Latest figures show the housing market is catching up lost ground but is still likely to end the year with fewer sales than in 2019.

Property website Zoopla predicts the 2020 decline will see house sales down by 124,000, with a potential combined worth of £27bn, 15 per cent lower than in 2019.

Government changes to stamp duty have helped boost the market in London, but had had less impact on sales in regional housing markets, said Zoopla.

The problem seems to be supply rather than demand, with current growth in demand ahead of last year.

The net result has been an increase in house prices. Zoopla’s UK house price index put the July annual growth rate in prices at 2.7 per cent on the back of the strong start to the year. The monthly rate is put at 0.2 per cent, half that of June.

‘While there is a wide variation in annual growth rates across the country, there is no evidence of material, localised annual price falls at a regional or city level’, said Zoopla.

‘Based on current trends, the headline annual rate of growth is set to remain positive, as the growing imbalance of supply and demand is set to support prices for the remainder of the year’.

Zoopla research and insight director, Richard Donnell, the Coronavirus crisis had changed the dynamics of supply and demand across the housing market.

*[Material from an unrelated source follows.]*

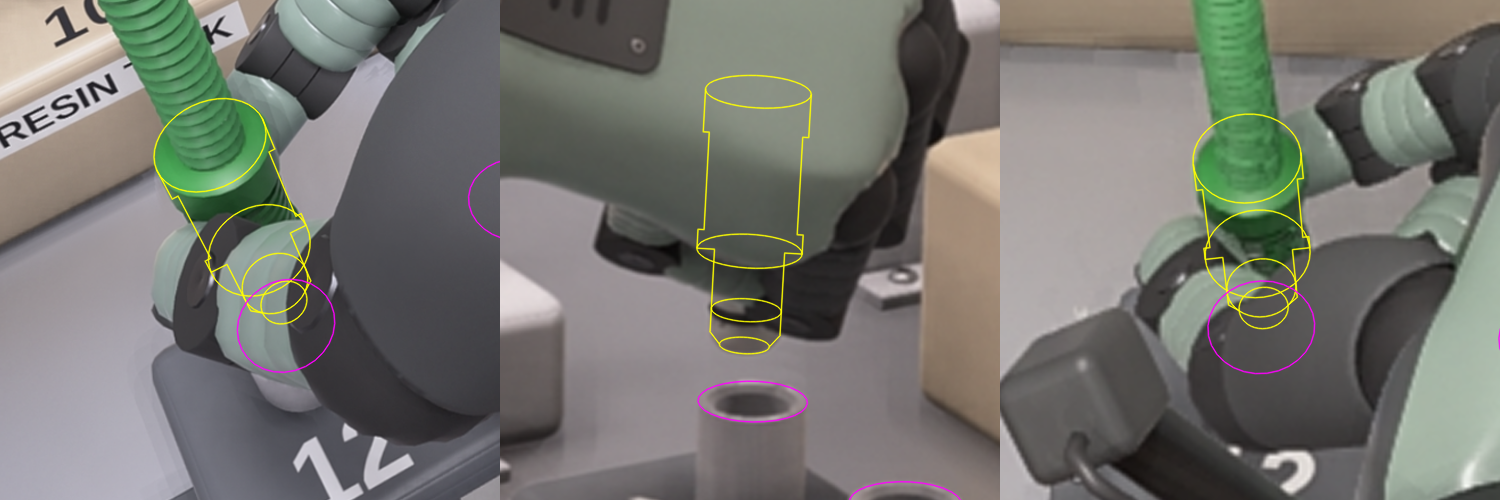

‘The staggered reopening of housing markets across countries and the added impetus from the stamp duty holiday mean we expect buyer demand and new sales volumes to hold at current levels over the next two months. The net result will be continued support for house price growth at current levels over the second half of the year. Regional cities in northern England and the Midlands have the strongest underlying trends. 

‘For those operating in the market, and others looking in, the latest forecasts for increased unemployment and a sharp economic contraction over the next 12 to 18 months certainly seem at odds with current levels of sales market activity. 

‘We expect rising unemployment to weigh on market activity over the final quarter of 2020 and into the first half of 2021. The impact on pricing looks set to be pushed into 2021 as a result of sizable Government support for the economy.

‘Further support cannot be ruled out while forbearance by lenders, and the availability of the mortgage payment deferrals, which can start up until the end of October for three to six months, is likely to limit the scale of downside for house prices. Much depends on how businesses respond to the outlook and their decisions on staffing levels and the knock on impact for unemployment’.